С 12.VI всякие отпуски прекращены, и очень хорошо, что я сумел к вам проскользнуть, теперь уже был бы шабаш. От кого-то слышал (или Осип мне сказал), что Лели в Волочиске уже нет и что она ушла в Киев, в резерв сестер; есть ли это отход назад, под настоянием матери, или она сама ушла из своего отряда, не знаю, но уход этот мне не нравится: худо, если выполняется фантазия матери, судящей по слухам, еще хуже, если Леля уходит, так как «не ужилась»… Если ей и тут уже начинает становиться не по душе, то ее песня спета, и ее нытью открыта далекая нескончаемая дорога.
Осипа застал в хорошем настроении; он живет с казаками (донскими) моего конвоя, и они стрекочут от утра до вечера; успели отделиться от России, перебить всех твоих друзей и даже выбрать себе короля. «Ну зачем же короля, а атамана мало?» Жмутся: «Короля, как будто, поважнее будет… «Атаман» дюже просто». «Ну, короля – так короля, оно и правда, как будто, поважнее». Позавчера мы так разговорились с Осипом, ходя взад и вперед по дорожке, что я прозевал Веретенникова (Ал[ексея] Порфир[ьевича]), который заезжал меня проведать; в темноте меня не нашли, а Ал[ексею] Пор[фирьевичу] ждать долго было нельзя. Мне было очень досадно. Ал[ексей] Пор[фирьевич] состоит генералом для поручений при Главнок[омандующем] Юго-запад[ным] фронтом. Я почему-то думаю, что он заезжал ко мне неспроста; он слишком эгоистичен для этого.
Вчера получил от съезда полковых комитетов XII корпуса постановление, в котором воспеваются мои гражданские доблести, мои первые шаги с начала революции и высказываются добрые пожелания на моем новом поприще. С этим постановлением прислана карточка: мы были сняты у церковной ограды 3.IV, накануне моего отбытия в 159-ю дивизию. На карточке ты узнаешь Невадовского; в темном с бел[ыми] аксельбантами кап[итан] Паука, третий справа, который был у тебя в Петрограде; около Пауки (в темном) ветеринар[ный] врач, около меня корп[усный] врач, за мною корн[ет] Толстой-Милославский и т. п.
Если верить Осипу, он свою супругу уже побил раза 3–4, или один раз в месяц, по нашему расчету с Игнатом. Последний как передовой человек и сердобольный негодует и называет Осипа «чудным» (думаю, что-то среднее между скотиной и подлецом), а я как человек отсталый говорю: «Дело хорошее… не к худу, а к науке и добру». Игнат не согласен, да разве мы с ним мало в чем не расходимся. У него два дня проболел живот, а сегодня лучше, и он занят мойкой белья… угрюмый.

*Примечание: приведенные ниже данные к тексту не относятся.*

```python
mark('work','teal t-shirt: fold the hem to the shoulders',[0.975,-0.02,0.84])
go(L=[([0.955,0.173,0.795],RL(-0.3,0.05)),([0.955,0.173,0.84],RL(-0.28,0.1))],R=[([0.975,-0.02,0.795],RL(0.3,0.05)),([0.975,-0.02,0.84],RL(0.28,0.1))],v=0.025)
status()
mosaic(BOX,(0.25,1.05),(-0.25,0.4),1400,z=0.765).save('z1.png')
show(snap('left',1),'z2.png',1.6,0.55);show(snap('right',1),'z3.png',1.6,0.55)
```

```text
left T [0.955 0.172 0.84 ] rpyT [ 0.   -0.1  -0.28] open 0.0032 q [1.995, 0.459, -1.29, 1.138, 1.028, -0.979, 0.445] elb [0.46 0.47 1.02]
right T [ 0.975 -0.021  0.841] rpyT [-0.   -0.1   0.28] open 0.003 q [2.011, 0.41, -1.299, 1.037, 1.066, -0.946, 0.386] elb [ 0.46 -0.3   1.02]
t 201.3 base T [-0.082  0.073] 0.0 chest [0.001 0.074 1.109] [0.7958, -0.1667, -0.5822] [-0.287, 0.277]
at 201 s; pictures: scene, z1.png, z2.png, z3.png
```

Я пропустил целых 5 часов на разные работы. Прочитал сейчас газетку от 12.VI, и голова идет кругом… форменный бедлам. Давай, золотая моя, твои глазки и губки, а также троицу, я вас обниму, расцелую и благословлю.
Ваш отец и муж Андрей.Целуй Алешу, Нюню, Тоника, Митю.
16 июня 1917 г.Дорогая бриллиантовая женушка!
От тебя пока еще ни строчки (я пишу третье письмо, послал телеграмму и из Харькова открытку). Сейчас я занят по горло, кроме текущей работы тысячи визитеров. Если бы у моих солдат были с собою дети, то мне как начальнику дивизии пришлось и им бы носы утирать… Промежуточных инстанций теперь нет, всё прет прямо или к начдиву, или к комкору. Получил сейчас письмо от старика Невадовского из Киева – кряхтит, изумляется и огорчается. Вот уж прямо не подвезло: на 67-м году жизни увидеть переживаемое столпотворение. Буду писать и успокаивать; за этим мне и написано.